What key advancements could accelerate the implementation of microbiome biomarkers in clinical development?

Starting in February at the Microbiome Summit Barcelona 2025, @Eric Galvez delved into the challenges and opportunities in translating microbiome biomarkers into applications for Inflammatory Bowel Disease (IBD) clinical studies. The discussion addressed the critical role of the gut microbiome in IBD, characterized by compositional and functional dysbiosis, and its potential as a biomarker for diagnosis, activity monitoring and treatment response.

Overview of IBD and Microbiome Biomarkers

IBD is a chronic inflammatory condition of the gastrointestinal (GI) tract, significantly impacting patients’ quality of life. With an expected global prevalence of approximately 7 million by 2033 (Mak JWY, et al, MC Med Res Methodol. 2023), IBD primarily encompasses two main disease types; Crohn’s Disease (CD) and Ulcerative Colitis (UC). CD is marked by transmural inflammation that can affect any part of the GI tract, while UC involves continuous mucosal inflammation confined to the colon and rectum. Despite its increasing prevalence in industrialized countries, the cause of IBD is poorly understood due to its complexity and multifactorial nature, involving genetic, environmental, and microbiome factors. 

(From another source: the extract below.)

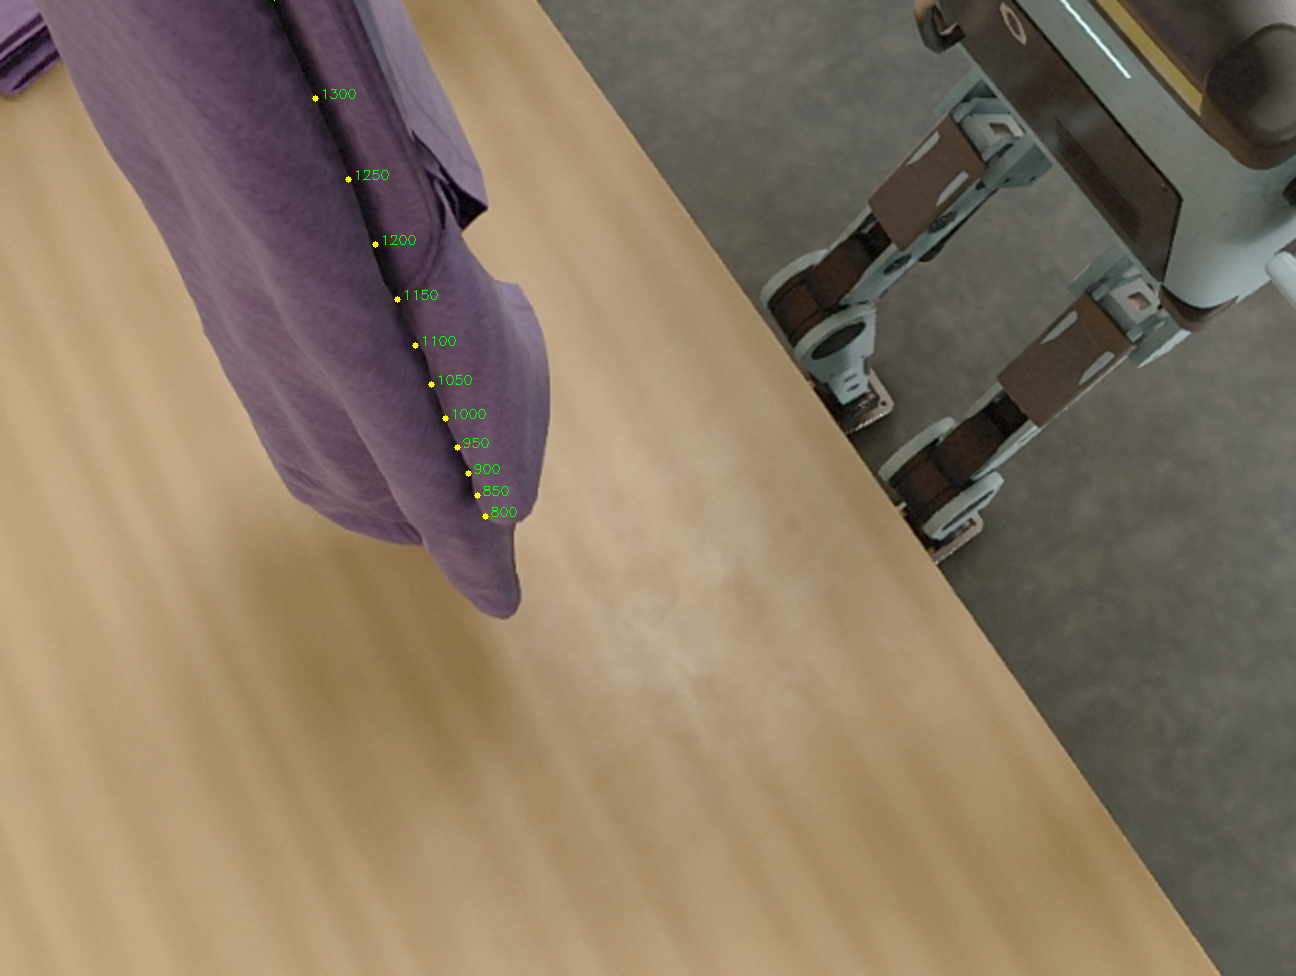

Can we use gut metagenomic biomarkers for the Diagnosis and Prognosis of IBD to accelerate clinical development?

Toward the Development of a Noninvasive Diagnostic Tool

In a pivotal study recently published in Nature Medicine, Zheng et al. developed a microbiome-based diagnostic test using metagenomic data from fecal samples. This study reduced the complexity of the gut microbiome to just 10 specific bacterial species associated with IBD, achieving a high diagnostic accuracy (AUC > 0.90) across diverse populations. The authors translated their approach into a diagnostic test using the droplet digital PCR technique, a highly precise method for detecting tiny amounts of DNA or RNA from a liquid sample with a quick visual test, suggesting the potential of a multibacterial taxonomic biomarker panel as a noninvasive diagnostic tool for distinguishing active from non-active CD and UC samples vs healthy controls.

link to the original reference: DOI:10.1038/s41591-024-03280-4 (Journal: Nature Medicine, published: 04.10.2024)

Identification of Novel Host and Microbiome Biomarkers outperforming calprotectin

The recent study by Valdés-Mas et al., published in Cell, presents advancements in the use of microbiome biomarkers for diagnosing inflammatory bowel disease (IBD). Traditionally, calprotectin, a protein found in feces during inflammation, has been the primary biomarker for assessing IBD severity, albeit with moderate sensitivity and specificity. This study introduces a novel metagenome-informed metaproteomics (MIM) approach, which significantly enhances the diagnostic landscape for IBD.

Key Innovations:

• Improved Biomarker Identification: The MIM approach allows for the identification of functional disease-specific biomarkers by analyzing a curated protein database of prevalent host, microbiome, and dietary proteins using metagenomic sequences. This method could lead to the discovery of novel protein markers improving the diagnostic for microbiome-related diseases
• Reduction of Multidimensional Features: The study identified a pair of host-microbiome proteins out of millions of potential interactions that strongly correlate with IBD severity. This reduction prompts the interest in implementing novel protein assays that could outperform traditional biomarkers like calprotectin in diagnosing IBD and assessing disease severity.
• Dietary Influence on Microbiome: The research also explores how dietary shifts impact host-microbiome interactions, providing insights into the role of diet in IBD.

Overall, this research represents a significant step forward in the noninvasive diagnosis of IBD and its potential for disease monitoring and predicting treatment response using microbiome derived biomarkers.

Link to the original reference: DOI: 10.1016/j.cell.2024.12.016 (Journal: CELL, published: 01.20.2025)

Challenges and Opportunities

Implementing microbiome biomarkers in clinical settings requires standardization in sampling, sequencing, and data analysis techniques. However, advancements in multiomics integration, functional exploration, and replicability in large cohorts  are expected to address these challenges.

Further validation in diverse and larger patient cohorts is necessary for integrating microbiome-based diagnostics into clinical practice. Prospective studies are needed to evaluate the real-world applicability and effectiveness of these biomarkers in predicting disease flares or potentially acts as endoscopy surrogate.

Conclusion

Advancements in microbiome-based biomarkers for IBD, particularly through noninvasive diagnostic tools and metaproteomics, hold promise for more precise and personalized approaches in IBD detection and management. Continued research and technological improvements are essential to overcome current challenges and fully realize the potential of these biomarkers in clinical development.